Jurnal 04 - Kapten Gagal

37 8 30
                                    


[ .... ]

[Selamat datang di Jurnal Digital ZXC-0064, Kapten Drake.]
[Masukkan kode dan nama: ...]

[][][][][][] - Ducky,
Memperbarui Data

[Pembaruan data, diterima]
[Masukkan nama tempat: ...]

Direland, + [][] KM dari Koloni AX0931
[][] KM dari Koloni tujuan, Rogue

[Data tempat tujuan baru, diterima]
[Masukkan satuan hitung mundur hingga tujuan: ... ]

Hitung mundur satuan jam

[Hitungan mundur dimulai]
[Masukkan tempat menyimpan: ...]

Jurnal 04 - 18 jam dari Koloni Rogue

[Tempat menyimpan baru, diterima]
[Mulai menulis]

Korban terakhir baru saja selesai dikubur. Mereka menggunakan barang pribadi sebagai ganti nisan. Milik gadis galak itu yang di paling kiri, hanya menggunakan batu yang diukir dengan namanya, karena si bocah Jei tak mau berpisah dengan pisau Ven. Membawa banyak kenangan, katanya.

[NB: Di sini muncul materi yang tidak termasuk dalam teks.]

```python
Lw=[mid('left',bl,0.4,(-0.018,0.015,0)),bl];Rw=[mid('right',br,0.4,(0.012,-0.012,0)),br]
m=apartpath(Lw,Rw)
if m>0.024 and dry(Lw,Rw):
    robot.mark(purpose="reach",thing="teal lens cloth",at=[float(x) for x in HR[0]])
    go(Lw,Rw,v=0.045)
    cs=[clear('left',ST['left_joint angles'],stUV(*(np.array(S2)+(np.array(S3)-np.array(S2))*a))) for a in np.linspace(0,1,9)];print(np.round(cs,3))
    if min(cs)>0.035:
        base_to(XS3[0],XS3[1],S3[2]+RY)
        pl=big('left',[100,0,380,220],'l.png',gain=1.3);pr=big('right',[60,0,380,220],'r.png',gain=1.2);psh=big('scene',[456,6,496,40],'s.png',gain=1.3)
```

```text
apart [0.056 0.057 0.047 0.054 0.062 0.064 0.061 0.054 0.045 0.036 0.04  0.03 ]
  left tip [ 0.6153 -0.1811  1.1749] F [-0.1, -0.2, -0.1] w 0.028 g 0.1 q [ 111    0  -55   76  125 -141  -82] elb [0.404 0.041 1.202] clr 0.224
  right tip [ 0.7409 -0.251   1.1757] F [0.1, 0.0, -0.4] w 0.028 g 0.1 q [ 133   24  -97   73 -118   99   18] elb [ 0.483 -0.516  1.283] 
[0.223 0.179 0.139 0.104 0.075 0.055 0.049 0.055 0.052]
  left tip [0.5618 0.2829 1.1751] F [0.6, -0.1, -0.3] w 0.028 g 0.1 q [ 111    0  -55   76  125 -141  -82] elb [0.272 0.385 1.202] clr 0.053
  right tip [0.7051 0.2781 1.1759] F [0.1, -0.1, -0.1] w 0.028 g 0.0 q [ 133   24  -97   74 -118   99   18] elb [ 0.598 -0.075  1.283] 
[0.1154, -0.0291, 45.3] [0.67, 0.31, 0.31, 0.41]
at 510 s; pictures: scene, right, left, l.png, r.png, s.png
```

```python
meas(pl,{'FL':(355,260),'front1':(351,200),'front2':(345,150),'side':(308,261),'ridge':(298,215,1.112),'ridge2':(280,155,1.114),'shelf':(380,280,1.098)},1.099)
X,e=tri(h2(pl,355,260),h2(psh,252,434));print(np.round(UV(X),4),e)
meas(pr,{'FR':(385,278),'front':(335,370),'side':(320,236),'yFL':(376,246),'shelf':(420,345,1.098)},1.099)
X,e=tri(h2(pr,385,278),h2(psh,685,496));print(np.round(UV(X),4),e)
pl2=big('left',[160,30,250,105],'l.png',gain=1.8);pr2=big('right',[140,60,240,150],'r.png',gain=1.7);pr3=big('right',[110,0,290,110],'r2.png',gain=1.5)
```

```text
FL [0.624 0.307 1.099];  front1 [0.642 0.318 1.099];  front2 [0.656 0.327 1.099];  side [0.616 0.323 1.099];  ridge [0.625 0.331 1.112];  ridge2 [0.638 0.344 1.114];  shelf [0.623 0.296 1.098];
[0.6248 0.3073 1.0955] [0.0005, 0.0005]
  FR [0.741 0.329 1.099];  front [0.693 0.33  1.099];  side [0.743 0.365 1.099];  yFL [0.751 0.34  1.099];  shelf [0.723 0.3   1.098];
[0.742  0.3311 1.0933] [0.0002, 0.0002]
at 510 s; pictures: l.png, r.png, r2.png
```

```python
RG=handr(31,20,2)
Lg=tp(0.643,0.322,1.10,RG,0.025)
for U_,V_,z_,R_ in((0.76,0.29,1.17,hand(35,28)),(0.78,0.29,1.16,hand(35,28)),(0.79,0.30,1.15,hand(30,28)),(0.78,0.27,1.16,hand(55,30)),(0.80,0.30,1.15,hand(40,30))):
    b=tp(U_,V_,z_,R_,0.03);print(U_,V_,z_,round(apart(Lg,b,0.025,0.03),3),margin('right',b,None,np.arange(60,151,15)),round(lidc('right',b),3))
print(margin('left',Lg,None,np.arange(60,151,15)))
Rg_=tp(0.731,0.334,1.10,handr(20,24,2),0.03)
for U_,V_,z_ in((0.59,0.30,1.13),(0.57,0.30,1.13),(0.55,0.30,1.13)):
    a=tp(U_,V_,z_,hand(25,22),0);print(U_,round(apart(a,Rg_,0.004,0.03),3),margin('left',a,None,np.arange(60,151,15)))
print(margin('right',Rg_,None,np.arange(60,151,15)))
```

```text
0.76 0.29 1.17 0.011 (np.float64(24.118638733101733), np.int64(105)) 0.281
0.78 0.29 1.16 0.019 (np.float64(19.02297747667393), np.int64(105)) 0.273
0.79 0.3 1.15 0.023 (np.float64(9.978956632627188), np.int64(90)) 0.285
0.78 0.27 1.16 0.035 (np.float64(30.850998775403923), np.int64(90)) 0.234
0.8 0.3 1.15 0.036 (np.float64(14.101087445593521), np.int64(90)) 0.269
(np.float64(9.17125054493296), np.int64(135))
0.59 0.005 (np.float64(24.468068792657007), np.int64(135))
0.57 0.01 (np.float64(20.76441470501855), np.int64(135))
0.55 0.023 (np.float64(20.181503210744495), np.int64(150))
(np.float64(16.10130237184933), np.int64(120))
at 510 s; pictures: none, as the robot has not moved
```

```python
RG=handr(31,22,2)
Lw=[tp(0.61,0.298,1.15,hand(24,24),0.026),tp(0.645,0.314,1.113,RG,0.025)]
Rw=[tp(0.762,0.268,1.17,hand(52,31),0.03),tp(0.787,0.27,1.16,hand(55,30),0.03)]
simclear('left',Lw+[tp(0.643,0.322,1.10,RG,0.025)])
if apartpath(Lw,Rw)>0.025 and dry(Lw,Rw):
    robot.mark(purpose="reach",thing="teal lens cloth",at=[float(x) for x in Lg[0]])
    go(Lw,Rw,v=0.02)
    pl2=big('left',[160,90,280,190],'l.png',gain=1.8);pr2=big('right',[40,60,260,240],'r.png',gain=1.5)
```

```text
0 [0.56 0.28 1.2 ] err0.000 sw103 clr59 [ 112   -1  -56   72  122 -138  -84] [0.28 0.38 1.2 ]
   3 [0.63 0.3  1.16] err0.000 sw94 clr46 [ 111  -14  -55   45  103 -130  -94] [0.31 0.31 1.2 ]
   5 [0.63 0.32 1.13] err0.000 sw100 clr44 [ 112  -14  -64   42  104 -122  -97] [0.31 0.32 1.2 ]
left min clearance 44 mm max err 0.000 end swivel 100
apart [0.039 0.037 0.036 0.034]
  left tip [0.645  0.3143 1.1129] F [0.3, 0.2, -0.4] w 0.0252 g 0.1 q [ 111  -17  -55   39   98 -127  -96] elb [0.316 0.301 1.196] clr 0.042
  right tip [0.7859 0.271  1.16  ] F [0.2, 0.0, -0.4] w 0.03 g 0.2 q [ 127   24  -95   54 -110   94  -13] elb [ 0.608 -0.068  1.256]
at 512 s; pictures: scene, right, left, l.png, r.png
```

Secarik kain ungu yang waktu itu tersangkut di gigi cacing berkepala bunga, juga dililitkan ke batu. Berkibar karena tiupan angin gurun. Dingin, membuatku menggigil dan menyadari bahwa sekujur tubuhku terasa sakit di mana-mana.

Selain memar-memar sepertinya rusuk yang retak mencapai dua batang. Membuat nyeri setiap kali menarik atau menghembuskan napas, tetapi asal tak banyak bergerak dan makan cukup, bisa pulih kembali dalam beberapa minggu.

Satu helaan napas panjang kembali lolos, padahal aku tahu betul bagaimana efeknya pada sakit di rusuk. Demi segala puing-puing peradaban masa lalu, kenapa terasa begini berat. Padahal hanya kematian orang yang bukan siapa-siapa.

Kecelakaan biasa terjadi di Direland, ada ribuan kejadian serupa lain setiap harinya. Nyawa orang juga sangat murah, baik di Direland maupun di Liberté. Tak peduli seterlatih apapun seseorang, semulia apapun tujuan hidupnya, bila nasib berkata lain, maka dia tak akan selamat.

Aku sendiri yang paham betul tentang hal itu. Buktinya aku masih hidup, di sini, bernapas. Sementara tidak demikan halnya dengan rekan-rekan unit dan para ilmuwan yang bersusah payah mengerahkan kemampuan dan kepandaian mereka, terlepas dari beratnya tugas yang harus dilakukan.

Seharusnya aku sudah terbiasa, tetapi mengapa tetap terasa ada yang mengganjal. Sesak, tetapi bukan hanya karena luka di badan. Sepertinya aku gagal menjaga ekspresi wajah, karena seorang kru AYX segera menghampiri dan menawarkan obat pereda sakit. Padahal rekan mereka juga ada yang luka-luka akibat kendaraan yang diguling-gulingkan seperti truk pengaduk semen oleh monster tadi.

Pemimpin konvoi memutuskan untuk memaksa melanjutkan perjalanan setelah rehat sejenak untuk orang-orang yang bertugas menggali dan menutup makam. Mereka khawatir akan adanya serangan susulan dari monster-monster gurun lain yang mungkin tertarik aroma bangkai cacing kepala bunga.

Tidak masalah karena sebagian besar barang sudah dibereskan. Tinggal menggulung kembali tenda-tenda saja. Untuk menjaga stamina, mereka memutuskan hanya mengemudi bergantian serta menambah toilet break.

Mendengar itu para kru AYX yang lain segera kembali ke ruang kemudi, setelah seorang dari mereka menjejalkan satu strip pil pereda sakit ke tanganku. Sikap ramahnya mungkin karena sempat melihat tato di lenganku ketika membantu membalut perban.

Sepertinya aku harus membantu mengepak tenda supaya mereka bisa istirahat lebih lama.